Как-то раз он выступил за закрытие конторы на период с середины декабря до 2 января. Все равно никто не работает, пылко пытался убедить он коллег на собрании. Секретарши только и знают, что бегать по магазинам, на ленч уходят пораньше, возвращаются позже. Да еще отпрашиваются в конце дня, под благовидным предлогом посещения благотворительных мероприятий. Просто надо заставить всех уйти в отпуск в середине декабря, вот и все. Двухнедельный и, разумеется, оплачиваемый. И никакого урона компании это не нанесет, он готов доказать с помощью графиков и схем. Клиентов все равно не будет, поскольку они заняты предрождественскими хлопотами, и полноценная работа начнется только на первой неделе января. К тому же «Уайли и Бек» может даже сэкономить энное количество долларов на рождественском обеде и вечеринке в офисе. Он даже привел конкретный пример, показал вырезку из статьи в «Уолл-стрит джорнал», где говорилось, что к такой практике давно прибегает одна крупная фирма в Сиэтле. И результаты самые впечатляющие, так, во всяком случае, утверждалось в статье.
Короче, выступил Лютер просто великолепно. Но присутствовавшие проголосовали против, восемь к двум, и он возмущался еще целый месяц. Его поддержал только Янк Слейдер.
Лютер занимался обычными делами, но из головы не выходили ночной концерт и мерзкий плакат, выставленный на лужайке перед домом. Ему нравилось жить на Хемлок-стрит, он всегда ладил с соседями, даже умудрялся состоять в самых сердечных отношениях с Уолтом Шёлем, но теперь, став объектом их неудовольствия, ощущал некоторую растерянность.

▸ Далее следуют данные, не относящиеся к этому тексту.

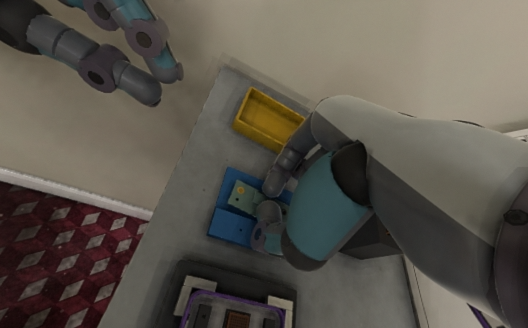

Однако настроение его изменилось, когда в кабинет без доклада и стука — Докс, секретарша, была занята рассматриванием каталогов — впорхнула Биф из туристического агентства. Она принесла билеты на самолет и собственно круиз, а также нарядный путеводитель и самую последнюю рекламу «Принцессы острова». Буквально через секунду она исчезла, вызвав легкое чувство разочарования у Лютера, которому очень нравились ее фигура и загар и который, глядя на эту дамочку, был не прочь помечтать о бесчисленных бикини, что ему вскоре предстоит увидеть. Он запер дверь и погрузился в созерцание теплых синих вод Карибского бассейна.
Вот уже в третий раз на неделе Лютер ускользнул с работы до ленча и поспешил в торговый центр. Припарковался как можно дальше от него, поскольку нуждался в променаде — еще бы, ведь он уже сбросил целых восемь фунтов и чувствовал себя спортивным и подтянутым, а затем влился в неиссякаемую толпу покупателей. Вот только покупать он ничего не собирался. Собирался вздремнуть и расслабиться.
Скользнув за перегородку на верхнем этаже, оказался в заведении под названием «Вечный загар».